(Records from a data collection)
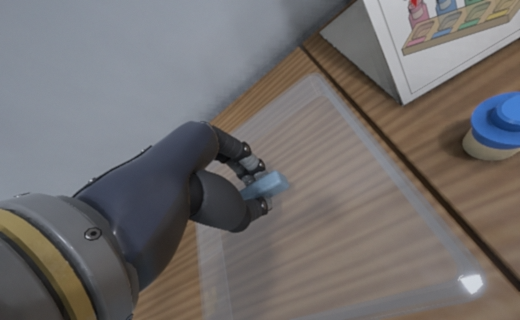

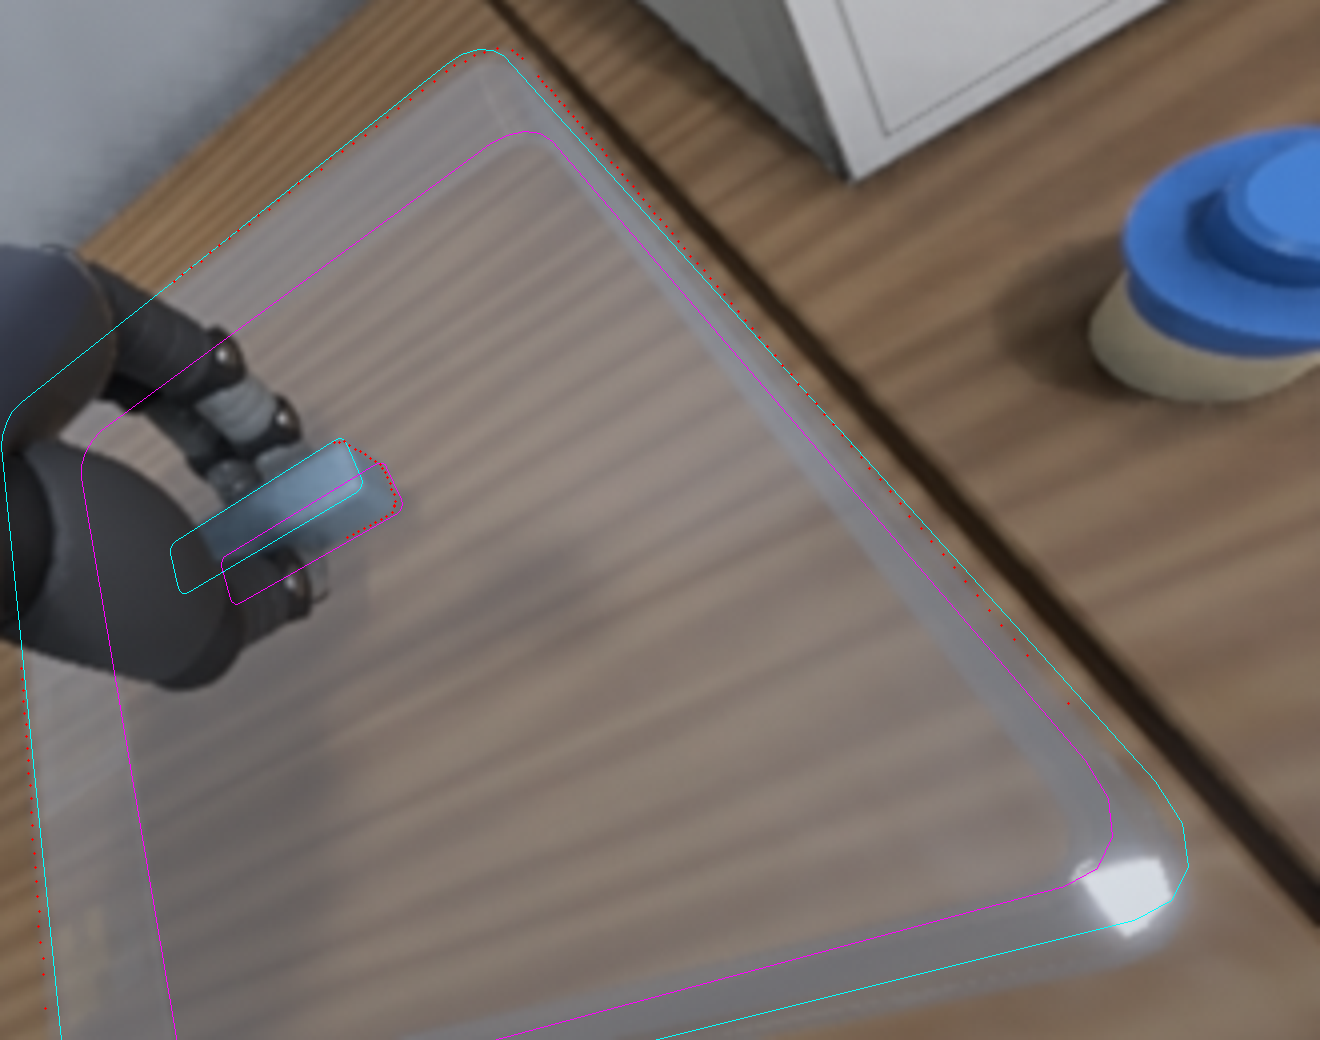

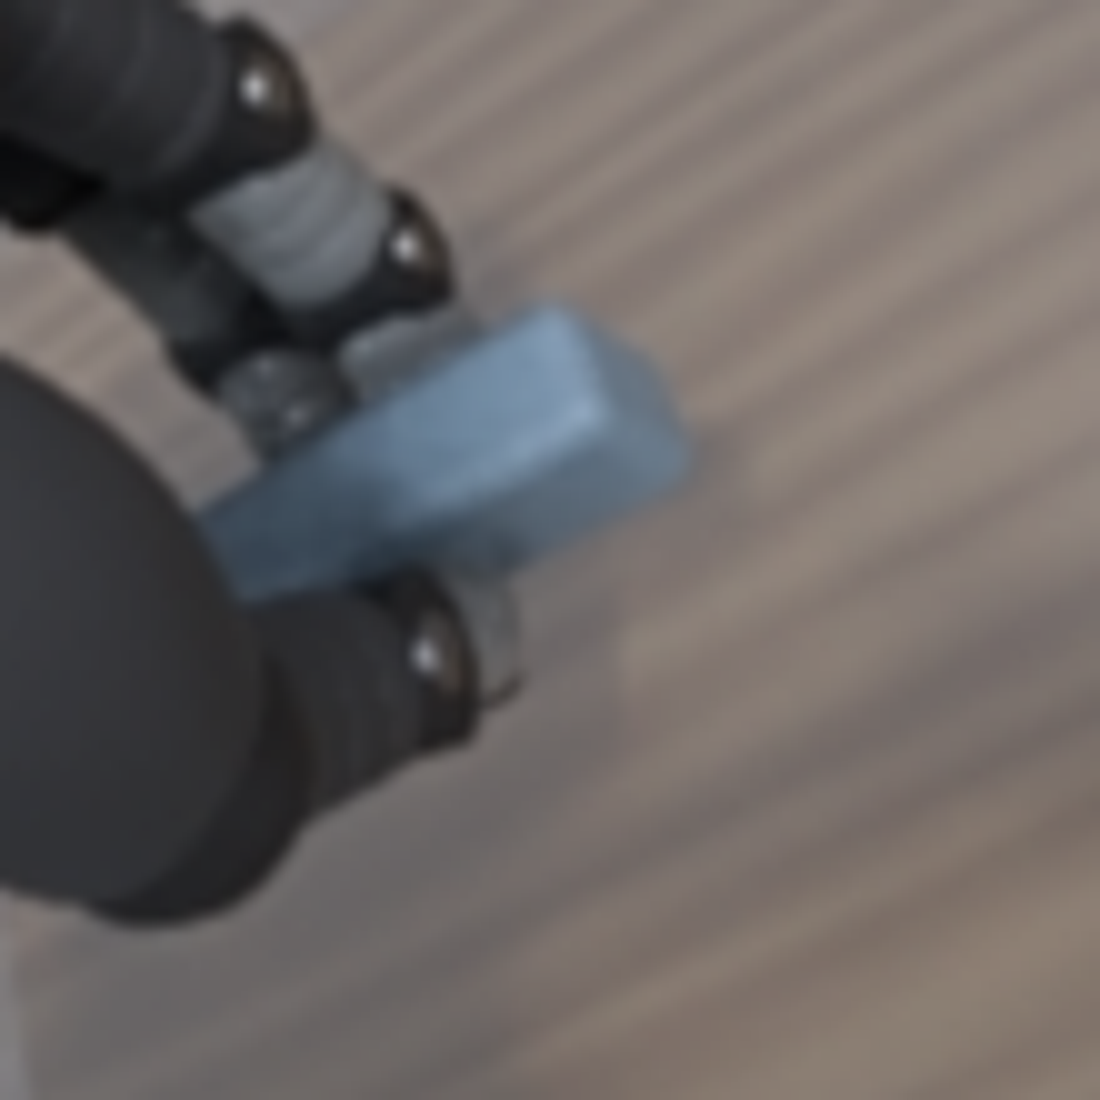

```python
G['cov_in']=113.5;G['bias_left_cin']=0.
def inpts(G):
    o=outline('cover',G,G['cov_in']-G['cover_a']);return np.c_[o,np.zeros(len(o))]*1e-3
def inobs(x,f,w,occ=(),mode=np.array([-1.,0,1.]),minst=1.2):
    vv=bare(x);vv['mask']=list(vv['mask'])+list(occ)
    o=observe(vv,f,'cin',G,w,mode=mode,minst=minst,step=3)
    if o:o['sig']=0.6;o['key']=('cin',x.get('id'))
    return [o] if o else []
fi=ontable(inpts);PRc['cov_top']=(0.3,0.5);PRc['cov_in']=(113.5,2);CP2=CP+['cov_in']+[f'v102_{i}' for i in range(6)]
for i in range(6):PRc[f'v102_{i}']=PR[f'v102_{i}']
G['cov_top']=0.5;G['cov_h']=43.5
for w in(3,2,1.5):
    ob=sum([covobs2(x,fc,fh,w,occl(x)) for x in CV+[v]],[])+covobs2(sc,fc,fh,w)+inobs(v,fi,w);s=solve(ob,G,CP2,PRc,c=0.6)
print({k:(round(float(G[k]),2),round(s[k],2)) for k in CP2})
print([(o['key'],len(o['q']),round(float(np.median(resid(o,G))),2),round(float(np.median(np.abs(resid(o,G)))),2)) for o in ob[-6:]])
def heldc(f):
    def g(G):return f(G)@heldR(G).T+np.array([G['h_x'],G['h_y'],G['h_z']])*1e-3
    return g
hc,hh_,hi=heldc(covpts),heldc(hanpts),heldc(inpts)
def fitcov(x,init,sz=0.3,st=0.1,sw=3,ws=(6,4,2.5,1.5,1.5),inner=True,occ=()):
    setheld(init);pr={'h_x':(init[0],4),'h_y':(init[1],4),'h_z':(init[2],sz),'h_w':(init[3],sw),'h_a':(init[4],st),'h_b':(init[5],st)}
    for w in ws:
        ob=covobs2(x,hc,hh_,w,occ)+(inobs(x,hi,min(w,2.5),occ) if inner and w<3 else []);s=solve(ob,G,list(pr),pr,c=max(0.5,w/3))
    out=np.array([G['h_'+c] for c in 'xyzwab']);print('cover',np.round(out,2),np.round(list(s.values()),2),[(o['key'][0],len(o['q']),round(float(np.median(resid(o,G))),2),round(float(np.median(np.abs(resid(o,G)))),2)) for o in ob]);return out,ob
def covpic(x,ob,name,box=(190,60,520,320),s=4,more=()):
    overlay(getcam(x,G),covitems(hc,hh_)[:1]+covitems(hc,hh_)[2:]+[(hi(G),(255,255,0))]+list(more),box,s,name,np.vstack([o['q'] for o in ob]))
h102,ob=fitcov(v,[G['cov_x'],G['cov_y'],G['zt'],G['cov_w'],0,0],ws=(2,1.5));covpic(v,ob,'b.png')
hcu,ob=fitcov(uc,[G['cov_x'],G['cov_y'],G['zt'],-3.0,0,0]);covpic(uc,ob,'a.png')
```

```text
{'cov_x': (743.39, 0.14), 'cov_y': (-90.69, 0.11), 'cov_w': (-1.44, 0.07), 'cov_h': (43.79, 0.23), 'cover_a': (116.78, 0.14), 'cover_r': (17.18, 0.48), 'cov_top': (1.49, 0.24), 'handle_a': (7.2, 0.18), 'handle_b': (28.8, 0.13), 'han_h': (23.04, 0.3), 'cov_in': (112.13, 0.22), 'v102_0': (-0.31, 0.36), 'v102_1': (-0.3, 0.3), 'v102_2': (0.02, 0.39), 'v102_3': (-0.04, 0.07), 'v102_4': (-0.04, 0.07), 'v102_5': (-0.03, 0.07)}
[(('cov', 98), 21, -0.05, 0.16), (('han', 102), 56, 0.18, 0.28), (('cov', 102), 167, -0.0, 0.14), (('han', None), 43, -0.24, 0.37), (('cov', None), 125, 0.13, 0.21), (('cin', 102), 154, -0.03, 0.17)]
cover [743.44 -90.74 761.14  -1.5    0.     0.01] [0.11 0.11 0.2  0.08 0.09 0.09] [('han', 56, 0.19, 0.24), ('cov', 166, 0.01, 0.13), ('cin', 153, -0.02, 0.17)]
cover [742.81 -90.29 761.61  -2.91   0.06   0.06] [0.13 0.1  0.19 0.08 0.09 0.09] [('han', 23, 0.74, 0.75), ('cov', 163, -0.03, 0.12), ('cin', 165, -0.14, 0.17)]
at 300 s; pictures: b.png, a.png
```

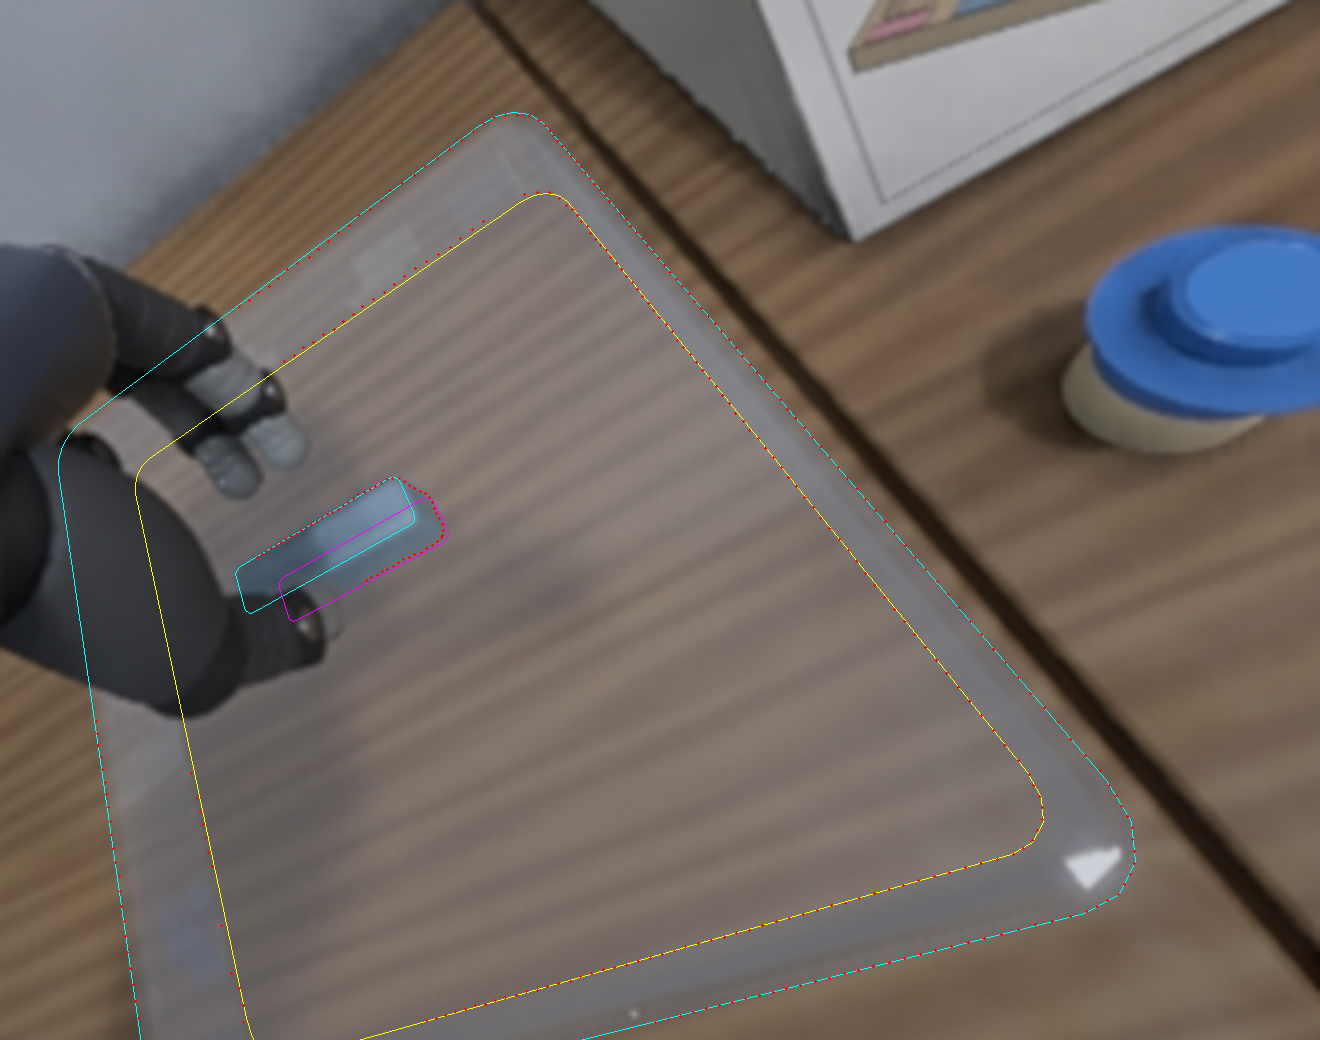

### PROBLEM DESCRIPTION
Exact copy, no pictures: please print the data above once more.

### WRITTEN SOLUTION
```python
G['cov_in']=113.5;G['bias_left_cin']=0.
def inpts(G):
    o=outline('cover',G,G['cov_in']-G['cover_a']);return np.c_[o,np.zeros(len(o))]*1e-3
def inobs(x,f,w,occ=(),mode=np.array([-1.,0,1.]),minst=1.2):
    vv=bare(x);vv['mask']=list(vv['mask'])+list(occ)
    o=observe(vv,f,'cin',G,w,mode=mode,minst=minst,step=3)
    if o:o['sig']=0.6;o['key']=('cin',x.get('id'))
    return [o] if o else []
fi=ontable(inpts);PRc['cov_top']=(0.3,0.5);PRc['cov_in']=(113.5,2);CP2=CP+['cov_in']+[f'v102_{i}' for i in range(6)]
for i in range(6):PRc[f'v102_{i}']=PR[f'v102_{i}']
G['cov_top']=0.5;G['cov_h']=43.5
for w in(3,2,1.5):
    ob=sum([covobs2(x,fc,fh,w,occl(x)) for x in CV+[v]],[])+covobs2(sc,fc,fh,w)+inobs(v,fi,w);s=solve(ob,G,CP2,PRc,c=0.6)
print({k:(round(float(G[k]),2),round(s[k],2)) for k in CP2})
print([(o['key'],len(o['q']),round(float(np.median(resid(o,G))),2),round(float(np.median(np.abs(resid(o,G)))),2)) for o in ob[-6:]])
def heldc(f):
    def g(G):return f(G)@heldR(G).T+np.array([G['h_x'],G['h_y'],G['h_z']])*1e-3
    return g
hc,hh_,hi=heldc(covpts),heldc(hanpts),heldc(inpts)
def fitcov(x,init,sz=0.3,st=0.1,sw=3,ws=(6,4,2.5,1.5,1.5),inner=True,occ=()):
    setheld(init);pr={'h_x':(init[0],4),'h_y':(init[1],4),'h_z':(init[2],sz),'h_w':(init[3],sw),'h_a':(init[4],st),'h_b':(init[5],st)}
    for w in ws:
        ob=covobs2(x,hc,hh_,w,occ)+(inobs(x,hi,min(w,2.5),occ) if inner and w<3 else []);s=solve(ob,G,list(pr),pr,c=max(0.5,w/3))
    out=np.array([G['h_'+c] for c in 'xyzwab']);print('cover',np.round(out,2),np.round(list(s.values()),2),[(o['key'][0],len(o['q']),round(float(np.median(resid(o,G))),2),round(float(np.median(np.abs(resid(o,G)))),2)) for o in ob]);return out,ob
def covpic(x,ob,name,box=(190,60,520,320),s=4,more=()):
    overlay(getcam(x,G),covitems(hc,hh_)[:1]+covitems(hc,hh_)[2:]+[(hi(G),(255,255,0))]+list(more),box,s,name,np.vstack([o['q'] for o in ob]))
h102,ob=fitcov(v,[G['cov_x'],G['cov_y'],G['zt'],G['cov_w'],0,0],ws=(2,1.5));covpic(v,ob,'b.png')
hcu,ob=fitcov(uc,[G['cov_x'],G['cov_y'],G['zt'],-3.0,0,0]);covpic(uc,ob,'a.png')
```

```text
{'cov_x': (743.39, 0.14), 'cov_y': (-90.69, 0.11), 'cov_w': (-1.44, 0.07), 'cov_h': (43.79, 0.23), 'cover_a': (116.78, 0.14), 'cover_r': (17.18, 0.48), 'cov_top': (1.49, 0.24), 'handle_a': (7.2, 0.18), 'handle_b': (28.8, 0.13), 'han_h': (23.04, 0.3), 'cov_in': (112.13, 0.22), 'v102_0': (-0.31, 0.36), 'v102_1': (-0.3, 0.3), 'v102_2': (0.02, 0.39), 'v102_3': (-0.04, 0.07), 'v102_4': (-0.04, 0.07), 'v102_5': (-0.03, 0.07)}
[(('cov', 98), 21, -0.05, 0.16), (('han', 102), 56, 0.18, 0.28), (('cov', 102), 167, -0.0, 0.14), (('han', None), 43, -0.24, 0.37), (('cov', None), 125, 0.13, 0.21), (('cin', 102), 154, -0.03, 0.17)]
cover [743.44 -90.74 761.14  -1.5    0.     0.01] [0.11 0.11 0.2  0.08 0.09 0.09] [('han', 56, 0.19, 0.24), ('cov', 166, 0.01, 0.13), ('cin', 153, -0.02, 0.17)]
cover [742.81 -90.29 761.61  -2.91   0.06   0.06] [0.13 0.1  0.19 0.08 0.09 0.09] [('han', 23, 0.74, 0.75), ('cov', 163, -0.03, 0.12), ('cin', 165, -0.14, 0.17)]
at 300 s; pictures: b.png, a.png
```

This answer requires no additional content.